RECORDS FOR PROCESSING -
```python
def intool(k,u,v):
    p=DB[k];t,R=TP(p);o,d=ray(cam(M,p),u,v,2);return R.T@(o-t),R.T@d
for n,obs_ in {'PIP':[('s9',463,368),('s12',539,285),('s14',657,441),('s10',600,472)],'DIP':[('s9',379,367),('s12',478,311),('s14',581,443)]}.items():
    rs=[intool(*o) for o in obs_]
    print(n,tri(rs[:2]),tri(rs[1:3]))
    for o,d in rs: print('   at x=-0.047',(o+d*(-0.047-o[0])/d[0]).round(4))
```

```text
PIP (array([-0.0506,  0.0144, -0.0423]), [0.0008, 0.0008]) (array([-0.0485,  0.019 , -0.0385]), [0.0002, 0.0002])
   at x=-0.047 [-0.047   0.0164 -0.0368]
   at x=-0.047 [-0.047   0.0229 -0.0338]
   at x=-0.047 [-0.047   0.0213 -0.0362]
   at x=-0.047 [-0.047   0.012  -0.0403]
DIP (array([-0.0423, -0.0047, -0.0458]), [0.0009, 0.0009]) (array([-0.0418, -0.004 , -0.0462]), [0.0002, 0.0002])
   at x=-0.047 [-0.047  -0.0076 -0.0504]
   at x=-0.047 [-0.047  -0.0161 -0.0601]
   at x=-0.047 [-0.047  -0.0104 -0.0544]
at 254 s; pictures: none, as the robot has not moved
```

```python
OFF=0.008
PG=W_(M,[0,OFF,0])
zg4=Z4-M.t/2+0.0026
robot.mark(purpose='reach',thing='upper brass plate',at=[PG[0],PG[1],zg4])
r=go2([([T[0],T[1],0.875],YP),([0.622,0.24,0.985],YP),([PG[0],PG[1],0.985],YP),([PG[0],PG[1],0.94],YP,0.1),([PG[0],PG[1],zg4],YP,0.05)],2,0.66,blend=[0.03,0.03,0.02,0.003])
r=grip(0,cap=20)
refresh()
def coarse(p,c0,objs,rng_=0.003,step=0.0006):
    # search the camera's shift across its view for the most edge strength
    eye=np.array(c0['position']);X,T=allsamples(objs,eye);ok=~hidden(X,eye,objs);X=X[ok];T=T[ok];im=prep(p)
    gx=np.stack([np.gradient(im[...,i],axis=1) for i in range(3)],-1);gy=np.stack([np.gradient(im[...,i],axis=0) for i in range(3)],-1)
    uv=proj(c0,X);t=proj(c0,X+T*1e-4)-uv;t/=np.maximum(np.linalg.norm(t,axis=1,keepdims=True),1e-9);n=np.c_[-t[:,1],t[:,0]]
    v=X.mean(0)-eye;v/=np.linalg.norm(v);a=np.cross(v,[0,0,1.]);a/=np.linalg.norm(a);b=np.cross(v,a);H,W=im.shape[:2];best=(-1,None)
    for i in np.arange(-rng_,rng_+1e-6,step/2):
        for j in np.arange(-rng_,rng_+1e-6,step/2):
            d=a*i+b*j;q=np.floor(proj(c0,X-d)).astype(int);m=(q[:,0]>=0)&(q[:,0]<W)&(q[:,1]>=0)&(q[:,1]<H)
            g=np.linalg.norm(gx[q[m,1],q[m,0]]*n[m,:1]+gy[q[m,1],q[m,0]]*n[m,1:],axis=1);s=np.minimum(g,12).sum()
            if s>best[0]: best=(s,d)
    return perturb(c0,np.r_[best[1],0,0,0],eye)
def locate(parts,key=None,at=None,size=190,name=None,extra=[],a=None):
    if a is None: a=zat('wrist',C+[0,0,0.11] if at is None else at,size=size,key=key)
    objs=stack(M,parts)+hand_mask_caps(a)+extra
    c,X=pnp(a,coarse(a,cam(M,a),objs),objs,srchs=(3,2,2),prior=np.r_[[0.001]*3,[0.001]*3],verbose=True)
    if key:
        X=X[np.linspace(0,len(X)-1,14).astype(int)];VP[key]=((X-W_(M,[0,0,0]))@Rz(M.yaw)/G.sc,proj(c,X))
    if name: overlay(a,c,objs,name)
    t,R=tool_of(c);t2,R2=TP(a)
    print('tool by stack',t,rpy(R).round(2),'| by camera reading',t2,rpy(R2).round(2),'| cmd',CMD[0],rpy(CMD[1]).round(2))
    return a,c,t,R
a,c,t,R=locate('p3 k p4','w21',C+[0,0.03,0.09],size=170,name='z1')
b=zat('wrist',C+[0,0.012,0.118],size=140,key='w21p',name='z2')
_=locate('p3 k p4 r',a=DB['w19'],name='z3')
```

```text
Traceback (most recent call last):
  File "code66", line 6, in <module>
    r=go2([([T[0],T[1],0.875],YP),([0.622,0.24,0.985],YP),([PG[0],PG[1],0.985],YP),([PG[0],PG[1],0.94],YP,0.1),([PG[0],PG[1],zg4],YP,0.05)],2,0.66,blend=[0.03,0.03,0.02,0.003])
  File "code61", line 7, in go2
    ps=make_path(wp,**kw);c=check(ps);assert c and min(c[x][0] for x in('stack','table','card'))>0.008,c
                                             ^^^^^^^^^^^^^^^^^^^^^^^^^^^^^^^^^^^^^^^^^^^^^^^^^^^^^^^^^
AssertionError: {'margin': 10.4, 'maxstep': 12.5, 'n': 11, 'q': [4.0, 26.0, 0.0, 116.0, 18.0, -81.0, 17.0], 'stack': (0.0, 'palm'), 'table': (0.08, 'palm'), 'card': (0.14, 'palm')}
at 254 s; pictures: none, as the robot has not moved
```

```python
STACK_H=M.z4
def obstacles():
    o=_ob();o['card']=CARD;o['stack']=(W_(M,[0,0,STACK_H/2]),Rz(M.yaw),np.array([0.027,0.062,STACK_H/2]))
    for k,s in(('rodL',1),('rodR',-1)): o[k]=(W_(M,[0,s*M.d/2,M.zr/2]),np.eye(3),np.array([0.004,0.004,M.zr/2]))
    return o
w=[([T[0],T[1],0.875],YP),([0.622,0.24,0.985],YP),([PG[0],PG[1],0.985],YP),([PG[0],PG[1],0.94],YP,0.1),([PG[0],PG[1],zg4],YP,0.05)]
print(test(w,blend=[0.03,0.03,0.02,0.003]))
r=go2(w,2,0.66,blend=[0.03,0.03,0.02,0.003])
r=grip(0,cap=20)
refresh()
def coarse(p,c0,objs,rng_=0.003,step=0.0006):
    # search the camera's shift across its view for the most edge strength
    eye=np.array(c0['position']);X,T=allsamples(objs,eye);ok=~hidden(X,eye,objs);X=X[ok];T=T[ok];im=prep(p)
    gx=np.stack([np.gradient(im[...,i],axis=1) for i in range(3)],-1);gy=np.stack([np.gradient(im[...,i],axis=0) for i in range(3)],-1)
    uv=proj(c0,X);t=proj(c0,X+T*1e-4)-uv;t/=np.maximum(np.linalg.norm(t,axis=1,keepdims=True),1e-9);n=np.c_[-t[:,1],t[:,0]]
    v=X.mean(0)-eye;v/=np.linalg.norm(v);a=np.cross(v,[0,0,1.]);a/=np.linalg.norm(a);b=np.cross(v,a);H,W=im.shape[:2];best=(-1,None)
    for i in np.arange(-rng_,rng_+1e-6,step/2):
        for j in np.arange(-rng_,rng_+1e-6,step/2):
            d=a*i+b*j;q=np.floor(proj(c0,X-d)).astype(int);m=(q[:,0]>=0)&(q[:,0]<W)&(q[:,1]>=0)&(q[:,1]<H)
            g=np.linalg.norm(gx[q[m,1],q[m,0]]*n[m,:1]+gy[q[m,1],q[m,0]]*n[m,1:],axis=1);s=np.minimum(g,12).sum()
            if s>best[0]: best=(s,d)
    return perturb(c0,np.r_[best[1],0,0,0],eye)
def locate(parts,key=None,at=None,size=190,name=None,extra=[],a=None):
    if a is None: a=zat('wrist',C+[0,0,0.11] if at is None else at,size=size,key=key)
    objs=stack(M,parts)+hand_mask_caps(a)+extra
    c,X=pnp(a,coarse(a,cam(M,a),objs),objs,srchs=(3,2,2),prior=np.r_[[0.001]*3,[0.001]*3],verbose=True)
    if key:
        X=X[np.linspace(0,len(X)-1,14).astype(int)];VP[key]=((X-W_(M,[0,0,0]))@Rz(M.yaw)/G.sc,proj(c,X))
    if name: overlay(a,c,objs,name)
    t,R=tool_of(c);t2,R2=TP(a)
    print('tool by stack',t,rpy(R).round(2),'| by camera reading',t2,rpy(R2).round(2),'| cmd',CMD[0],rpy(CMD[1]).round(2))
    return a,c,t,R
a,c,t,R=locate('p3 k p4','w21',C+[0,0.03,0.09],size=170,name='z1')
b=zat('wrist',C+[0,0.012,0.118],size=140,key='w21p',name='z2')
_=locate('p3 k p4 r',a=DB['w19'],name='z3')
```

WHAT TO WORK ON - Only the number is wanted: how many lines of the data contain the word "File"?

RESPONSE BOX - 2